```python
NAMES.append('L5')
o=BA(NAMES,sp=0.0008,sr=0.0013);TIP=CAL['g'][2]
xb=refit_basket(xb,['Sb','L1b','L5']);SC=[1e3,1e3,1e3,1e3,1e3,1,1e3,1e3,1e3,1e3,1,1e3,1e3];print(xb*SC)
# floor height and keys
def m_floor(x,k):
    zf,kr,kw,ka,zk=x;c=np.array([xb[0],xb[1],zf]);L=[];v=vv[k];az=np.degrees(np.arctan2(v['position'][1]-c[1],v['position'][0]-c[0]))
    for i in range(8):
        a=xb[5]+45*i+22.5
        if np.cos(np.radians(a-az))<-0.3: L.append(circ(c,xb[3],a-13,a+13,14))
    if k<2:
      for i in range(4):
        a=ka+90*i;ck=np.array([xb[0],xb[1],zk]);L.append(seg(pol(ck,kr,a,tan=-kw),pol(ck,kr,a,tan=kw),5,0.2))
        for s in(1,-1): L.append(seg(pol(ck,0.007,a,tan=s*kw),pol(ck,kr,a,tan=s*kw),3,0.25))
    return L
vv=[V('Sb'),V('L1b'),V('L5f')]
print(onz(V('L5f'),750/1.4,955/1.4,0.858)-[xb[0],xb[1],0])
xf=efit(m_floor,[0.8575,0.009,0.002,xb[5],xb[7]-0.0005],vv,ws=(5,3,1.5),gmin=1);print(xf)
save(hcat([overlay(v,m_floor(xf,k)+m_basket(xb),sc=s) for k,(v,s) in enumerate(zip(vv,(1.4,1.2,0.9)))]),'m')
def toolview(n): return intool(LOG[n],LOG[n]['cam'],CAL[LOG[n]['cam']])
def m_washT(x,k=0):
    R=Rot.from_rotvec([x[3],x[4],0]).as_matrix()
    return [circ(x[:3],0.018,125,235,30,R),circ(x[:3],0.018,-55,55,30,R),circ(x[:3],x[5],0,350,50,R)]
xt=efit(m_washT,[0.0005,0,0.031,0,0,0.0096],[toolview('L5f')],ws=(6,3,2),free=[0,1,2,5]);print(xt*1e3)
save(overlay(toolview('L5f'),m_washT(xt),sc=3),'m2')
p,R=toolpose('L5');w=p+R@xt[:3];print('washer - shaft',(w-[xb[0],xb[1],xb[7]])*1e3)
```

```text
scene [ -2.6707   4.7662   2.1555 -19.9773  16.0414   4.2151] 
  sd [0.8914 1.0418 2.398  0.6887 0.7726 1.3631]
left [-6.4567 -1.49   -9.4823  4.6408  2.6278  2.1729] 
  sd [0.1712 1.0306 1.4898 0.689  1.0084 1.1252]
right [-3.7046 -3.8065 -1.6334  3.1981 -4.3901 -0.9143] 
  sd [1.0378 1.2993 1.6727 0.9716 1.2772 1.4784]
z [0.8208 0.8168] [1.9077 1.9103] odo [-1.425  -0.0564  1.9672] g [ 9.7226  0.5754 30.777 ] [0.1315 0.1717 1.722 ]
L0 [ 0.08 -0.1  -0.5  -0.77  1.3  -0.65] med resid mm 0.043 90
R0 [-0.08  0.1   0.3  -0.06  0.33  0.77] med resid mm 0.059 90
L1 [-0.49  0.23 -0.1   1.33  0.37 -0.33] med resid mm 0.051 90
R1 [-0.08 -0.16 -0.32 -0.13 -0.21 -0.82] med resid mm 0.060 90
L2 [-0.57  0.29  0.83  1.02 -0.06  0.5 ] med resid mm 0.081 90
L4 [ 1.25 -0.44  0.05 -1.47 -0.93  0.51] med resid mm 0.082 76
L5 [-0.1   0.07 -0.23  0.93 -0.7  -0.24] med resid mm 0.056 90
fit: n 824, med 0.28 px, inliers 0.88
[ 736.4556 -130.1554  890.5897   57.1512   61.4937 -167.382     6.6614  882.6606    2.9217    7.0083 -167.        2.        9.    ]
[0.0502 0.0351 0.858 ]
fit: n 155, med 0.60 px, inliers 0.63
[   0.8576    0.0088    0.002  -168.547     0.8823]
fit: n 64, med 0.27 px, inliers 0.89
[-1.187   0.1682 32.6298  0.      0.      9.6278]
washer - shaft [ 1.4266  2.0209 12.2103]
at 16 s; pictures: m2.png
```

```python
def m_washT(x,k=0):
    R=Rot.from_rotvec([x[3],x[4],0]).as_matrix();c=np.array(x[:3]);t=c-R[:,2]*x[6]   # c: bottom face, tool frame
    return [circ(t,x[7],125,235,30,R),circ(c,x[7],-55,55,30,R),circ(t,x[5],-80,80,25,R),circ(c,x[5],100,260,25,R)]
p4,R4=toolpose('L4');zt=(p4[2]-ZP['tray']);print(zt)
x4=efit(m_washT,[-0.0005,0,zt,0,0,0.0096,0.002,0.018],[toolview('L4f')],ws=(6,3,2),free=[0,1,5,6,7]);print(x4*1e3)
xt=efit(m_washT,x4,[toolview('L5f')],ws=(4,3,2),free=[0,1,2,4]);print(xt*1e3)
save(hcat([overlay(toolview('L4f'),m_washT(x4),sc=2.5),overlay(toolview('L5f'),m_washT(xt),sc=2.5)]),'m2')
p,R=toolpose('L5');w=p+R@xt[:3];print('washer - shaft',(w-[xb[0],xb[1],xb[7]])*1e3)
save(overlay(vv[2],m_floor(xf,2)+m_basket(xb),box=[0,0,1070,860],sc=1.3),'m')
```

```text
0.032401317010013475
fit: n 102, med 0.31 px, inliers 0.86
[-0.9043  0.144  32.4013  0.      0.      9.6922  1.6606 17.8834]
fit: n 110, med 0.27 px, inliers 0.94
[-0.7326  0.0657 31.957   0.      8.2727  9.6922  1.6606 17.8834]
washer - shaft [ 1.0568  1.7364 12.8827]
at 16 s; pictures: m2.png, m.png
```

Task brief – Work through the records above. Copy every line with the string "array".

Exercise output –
    zf,kr,kw,ka,zk=x;c=np.array([xb[0],xb[1],zf]);L=[];v=vv[k];az=np.degrees(np.arctan2(v['position'][1]-c[1],v['position'][0]-c[0]))
        a=ka+90*i;ck=np.array([xb[0],xb[1],zk]);L.append(seg(pol(ck,kr,a,tan=-kw),pol(ck,kr,a,tan=kw),5,0.2))
    R=Rot.from_rotvec([x[3],x[4],0]).as_matrix();c=np.array(x[:3]);t=c-R[:,2]*x[6]   # c: bottom face, tool frame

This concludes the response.